Celebrating Pride: Outspoken Team Member, Devin Forbes, Shares His Story
/As the founders of Outspoken, it’s important that we continue to give you a little taste of who we are as a team and celebrate our unique perspectives. Below one of our talented agents, Devin Forbes, shares his story in honor of Pride month.
“This month should inspire conversations between friends, colleagues and families. Promote conversations that, otherwise, might not come up. Be daring. This is our chance to share beliefs and to listen to the beliefs of others. Pride month offers an opportunity to take a step back and admire the progress that has been made, and to smile at the future we continue to build. Though our world is not without faults, just take a moment to appreciate where we are and the accomplishments that allow for us to feel safe. Take this month to remember the heroes who came before us. Offer the recognition and gratitude for the freedoms we know today. Take the chance to share your story, because showing your happiness and your pride just might fall upon the ears of a scared individual who feels alone.
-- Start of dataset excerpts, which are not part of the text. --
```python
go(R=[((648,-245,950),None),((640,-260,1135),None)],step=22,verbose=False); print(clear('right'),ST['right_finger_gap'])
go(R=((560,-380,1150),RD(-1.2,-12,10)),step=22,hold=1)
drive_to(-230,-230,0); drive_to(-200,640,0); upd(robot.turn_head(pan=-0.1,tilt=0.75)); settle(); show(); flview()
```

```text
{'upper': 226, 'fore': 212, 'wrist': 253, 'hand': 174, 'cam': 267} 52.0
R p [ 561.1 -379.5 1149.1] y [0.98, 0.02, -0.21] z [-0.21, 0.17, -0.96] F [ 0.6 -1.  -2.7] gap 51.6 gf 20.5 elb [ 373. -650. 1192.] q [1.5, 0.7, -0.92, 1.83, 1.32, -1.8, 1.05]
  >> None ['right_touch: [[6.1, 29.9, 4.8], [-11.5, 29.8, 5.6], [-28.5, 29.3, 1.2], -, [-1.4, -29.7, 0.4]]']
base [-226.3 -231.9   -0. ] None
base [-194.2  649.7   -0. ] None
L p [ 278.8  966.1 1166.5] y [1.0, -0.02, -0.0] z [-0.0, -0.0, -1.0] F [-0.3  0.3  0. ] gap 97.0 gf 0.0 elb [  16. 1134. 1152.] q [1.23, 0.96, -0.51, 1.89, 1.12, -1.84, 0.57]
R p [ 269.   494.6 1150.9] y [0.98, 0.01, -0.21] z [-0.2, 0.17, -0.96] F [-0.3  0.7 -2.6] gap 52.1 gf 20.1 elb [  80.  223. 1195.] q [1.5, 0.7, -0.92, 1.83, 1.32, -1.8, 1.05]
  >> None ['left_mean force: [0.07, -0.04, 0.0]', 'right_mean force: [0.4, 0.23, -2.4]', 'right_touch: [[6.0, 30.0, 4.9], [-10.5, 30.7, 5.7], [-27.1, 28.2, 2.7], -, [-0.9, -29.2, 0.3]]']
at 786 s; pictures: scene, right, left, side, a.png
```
Your story might be the single seed of hope that they need.”
We couldn’t say it better, Devin.
From our outspoken team to yours—Happy Pride!
I wasn’t one of those rough and tumble, trucks in the mud kind of boys. I was sensitive, sassy and loved a good Disney princess story. The truth was anyone that had any sense knew that I was different from the moment I could speak, strut and accessorize. Even when I was wearing an over-sized t-shirt as pajamas, I knew the look was missing a cute belt, you know? To really cinch the waist and exaggerate the skirt. I’m without any doubt that every kid at some point has tried on their mother’s high-heels. But it’s the select few that will experience a feeling of disappointment when met with limited stock or even styles that conflict with our childhood sense of fashion. Would it have been so difficult for my mother to own a set of Afghan ruby slippers, or a pair of polycarbonate 4 inch stilettos? Nevertheless, this sensitive and sassy dreamer had to make do with the sensible 40mm slingback in neutral/safe tones.
Though sneaking into my mother’s closet and trying on her “for your comfort shoes” was a phase, my sexuality was not. In school, I was always more comfortable around girls because they didn’t pose a threat to me. They were soft, kind and also enjoyed all things that were pretty. I later grew to understand that we also shared an amorous interest in men. However, it was very early on that I realized my anxiety towards other boys. They were rough, strong and terrifying in groups. I wasn’t good at sports and didn’t like it when something could potentially leave a bruise or, worse, stain my carefully crafted outfit of the day. I was so bad at sports my dad actually found me a baseball glove that was lined with Velcro and would try tossing me a ball with a very catchable fuzzy exterior. Sad to say, I had the coordination of a hog-tied rodeo clown and even this crafty contraption couldn’t help build me an athletic edge.
In an effort to balance my physical awkwardness, my parents introduced me to gymnastics. A male gymnast! Strong, disciplined and rugged! I was set on the path of becoming burly, tolerant of physical pain, and maybe even gain a healthy competitive spirit while also finding affirmation in male friendships! Even still, you would find me gravitating toward the groups of girls and my interest focused around their events. The rings were too hard and I was not cool with running full tilt toward a stationary apparatus, only to then launch my body into the air and pray for a landing. I can remember laying lifeless on a crash mat wondering “Why hasn’t anyone told me more about what’s going on over there! How do I get myself a long ribbon and sassy dance routine?” Rhythmic gymnastics always pulled my attention at the club, but, with my lack of coordination, I would have never stood a chance. All of this time I spent with girls tailored my interests and developed some behaviours with a rather feminine undertone. When you combine this blatant shortage of shared interests with the flouncy mannerisms, stacked onto my, then, unrealized attraction to boys, the result was intense insecurity and crippling anxiety. I know without any doubt that back then if you were to offer me with the choice of walking barefoot down a path of broken glass OR having to walk alone past the male football team, I would’ve had my shoes off and in hand, ready to take on the path of broken glass.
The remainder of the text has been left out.